Music 4 the Next 1 “Loose Ends edition”: “Franceessence” by Robert Glasper

When Don Cheadle set out to assemble the creative team for last years Miles Davis biopic, “Miles Ahead”, he was very much concerned with assembling a creative team for the film that would reflect the ways in which the great trumpeter and musical conceptualist bandleader’s musical conceptions remain relevant in the 21st Century. After all, Miles was a musican who grew up with the blues, swing and bebop, and was collaborating with Prince and Easy Mo Bee in his last years. The films late ’70s setting also meant that someone like Wynton Marsalis with his more conservative outlook would be totally inappropriate. The musician Cheadle settled on for the film was pianist Robert Glasper, a jazz pianist who’s relative youth and involvement in Neo Soul and Hip Hop mark him as a successor to the musical and social values of musicians like Davis and his most famous collaborators, such as Herbie Hancock, Wayne Shorter, Joe Zawinul, Michael Henderson, Mtume Heath and Reggie Lucas, and a host of others. Glasper responded with two albums, one a score of the movie, and another an album that featured modern takes and remixes of mostly unreleased Davis material. The song “Franceessence” is a song that plays underneath a tender love scene in “Miles Ahead” between Don Cheadle’s Miles Davis, and Emayatzy Corinealdi as Frances Davis. The song itself is a beautiful Fender Rhodes driven tune that in its own beautiful way harkens back to Miles ballads from albums such as “Neferetiti” and other albums in the early stages of his involvement with what would be called “fusion.”

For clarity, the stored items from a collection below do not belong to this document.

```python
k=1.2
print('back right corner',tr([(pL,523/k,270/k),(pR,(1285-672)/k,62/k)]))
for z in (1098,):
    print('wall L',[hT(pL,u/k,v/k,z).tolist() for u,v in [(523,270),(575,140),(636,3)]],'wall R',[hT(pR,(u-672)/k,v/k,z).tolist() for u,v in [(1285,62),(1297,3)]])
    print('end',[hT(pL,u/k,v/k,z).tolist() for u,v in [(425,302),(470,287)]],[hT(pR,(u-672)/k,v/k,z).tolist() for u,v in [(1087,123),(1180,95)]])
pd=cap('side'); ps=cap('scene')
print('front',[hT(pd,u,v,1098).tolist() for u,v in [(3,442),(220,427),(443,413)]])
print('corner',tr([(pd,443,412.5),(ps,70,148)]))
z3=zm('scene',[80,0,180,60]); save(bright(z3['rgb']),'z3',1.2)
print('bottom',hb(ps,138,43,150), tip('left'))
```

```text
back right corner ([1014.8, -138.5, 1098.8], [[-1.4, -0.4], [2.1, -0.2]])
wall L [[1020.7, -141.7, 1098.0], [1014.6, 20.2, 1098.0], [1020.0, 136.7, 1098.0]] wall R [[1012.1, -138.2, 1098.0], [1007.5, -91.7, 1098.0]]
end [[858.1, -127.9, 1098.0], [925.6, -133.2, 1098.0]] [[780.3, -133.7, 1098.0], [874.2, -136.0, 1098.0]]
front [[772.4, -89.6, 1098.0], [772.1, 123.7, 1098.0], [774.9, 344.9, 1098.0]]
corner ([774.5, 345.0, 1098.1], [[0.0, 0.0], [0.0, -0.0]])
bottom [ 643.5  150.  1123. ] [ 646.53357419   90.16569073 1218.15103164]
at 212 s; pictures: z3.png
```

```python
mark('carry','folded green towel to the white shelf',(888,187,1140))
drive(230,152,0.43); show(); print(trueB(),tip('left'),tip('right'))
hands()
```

The song begins with a beautiful downward stepping chord introduction from a lushly chorused and vibrating Fender Rhodes. The downward stepping “Call” is then responded to by the piano itself, with acoustic bass underneath, both playing a phrase that goes up an interval and comes back down. Just like that a languorous, romantic, candlelit/twilight mood is struck. In the background a sweeping, wind like effect gathers like a storm. A beautiful melody comes in, with a very complex sound playing a simple, tender melody. The melody sounds as if it’s being played by flute, flugelhorn and Rhodes together, which in itself is a very Quincy Jones like combination of sounds. After the melody makes its gentle statement, the Rhodes punches in sharp chords and a muted trumpet fills in. The next time the melody is stated the flute sound is predominant, while Glasper runs arpeggios underneath and the trumpet ornaments the phrases. The flute improvises for a while while the trumpet adds poking and pleading phrases in at sparse intervals. The short interlude plays out beautifully as a duet for muted trumpet and flute as the track floats into wonderland.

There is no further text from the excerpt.